P: Por que as pessoas usam stablecoins em vez de BTC no Bitcoin Pizza Day?
R: Principalmente por três motivos: primeiro, as taxas de transações on-chain do BTC geralmente ficam na faixa de US$ 2,5 a US$ 4, e para consumo de baixo valor o custo fica desproporcional; segundo, na cultura do HODL, os participantes não querem, em geral, “gastar” BTC que pode valorizar no futuro; terceiro, stablecoins como USDT oferecem uma estrutura de taxas e estabilidade de preço mais compatíveis com cenários de consumo diário.

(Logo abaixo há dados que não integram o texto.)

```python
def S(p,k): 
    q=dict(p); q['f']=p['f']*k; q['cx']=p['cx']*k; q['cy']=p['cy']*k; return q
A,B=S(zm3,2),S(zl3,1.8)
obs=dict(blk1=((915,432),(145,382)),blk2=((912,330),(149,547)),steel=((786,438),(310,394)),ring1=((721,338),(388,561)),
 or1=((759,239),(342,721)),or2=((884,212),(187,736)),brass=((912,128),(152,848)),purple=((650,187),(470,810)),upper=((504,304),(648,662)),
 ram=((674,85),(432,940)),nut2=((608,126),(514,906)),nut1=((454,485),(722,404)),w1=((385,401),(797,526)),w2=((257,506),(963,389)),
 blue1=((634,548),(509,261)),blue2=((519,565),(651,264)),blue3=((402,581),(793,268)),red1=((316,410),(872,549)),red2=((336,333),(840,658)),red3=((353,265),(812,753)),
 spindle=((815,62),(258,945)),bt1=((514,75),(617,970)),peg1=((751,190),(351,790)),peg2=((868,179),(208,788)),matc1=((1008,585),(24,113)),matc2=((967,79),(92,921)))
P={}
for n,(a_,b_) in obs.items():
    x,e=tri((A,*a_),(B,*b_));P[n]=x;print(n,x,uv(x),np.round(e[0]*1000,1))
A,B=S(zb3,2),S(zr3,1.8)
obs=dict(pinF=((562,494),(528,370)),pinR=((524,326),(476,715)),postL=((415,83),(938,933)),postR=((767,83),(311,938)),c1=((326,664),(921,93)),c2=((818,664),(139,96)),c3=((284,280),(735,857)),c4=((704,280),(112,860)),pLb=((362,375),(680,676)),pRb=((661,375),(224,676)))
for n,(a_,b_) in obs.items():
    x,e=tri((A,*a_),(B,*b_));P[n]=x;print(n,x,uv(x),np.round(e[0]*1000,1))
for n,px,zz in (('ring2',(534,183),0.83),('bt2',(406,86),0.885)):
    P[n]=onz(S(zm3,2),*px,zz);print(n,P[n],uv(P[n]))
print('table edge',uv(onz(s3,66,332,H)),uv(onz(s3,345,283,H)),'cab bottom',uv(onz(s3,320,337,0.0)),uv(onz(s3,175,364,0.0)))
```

P: A Lightning Network consegue fazer o Bitcoin voltar a ser uma ferramenta de pagamento diário?
R: A direção técnica da Lightning Network está correta: ela reduz bastante o custo das transações e melhora a velocidade. Mas os dados mostram que, no momento, os principais casos de uso da Lightning Network são liquidação entre exchanges e fluxo de fundos em nível corporativo—não pagamentos fragmentados para consumidores comuns. A lacuna nos pagamentos de varejo é preenchida principalmente por stablecoins.
P: O fato de detentores de longo prazo representarem mais de 73 % significa o quê?
R: Significa que mais de sete a cada 10 BTC no mercado não registraram movimentações por mais de 155 dias. Esse sinal indica que muitos detentores enxergam o BTC como ativo de reserva de valor e não como ferramenta de transação, reduzindo sistematicamente a atividade on-chain—um evidência direta do enfraquecimento das funções de pagamento do Bitcoin.
P: Se o Bitcoin não for usado para pagamentos, qual impacto isso teria no seu valor de longo prazo?
R: O valor de uma moeda se sustenta na circulação. Se o BTC se afastar completamente dos cenários de pagamento e depender apenas da narrativa de “ouro digital” para sustentar o valor, a fragilidade do sistema tende a aumentar. Ativos de consenso sem validação por uso não costumam ter exemplos de longa duração na história.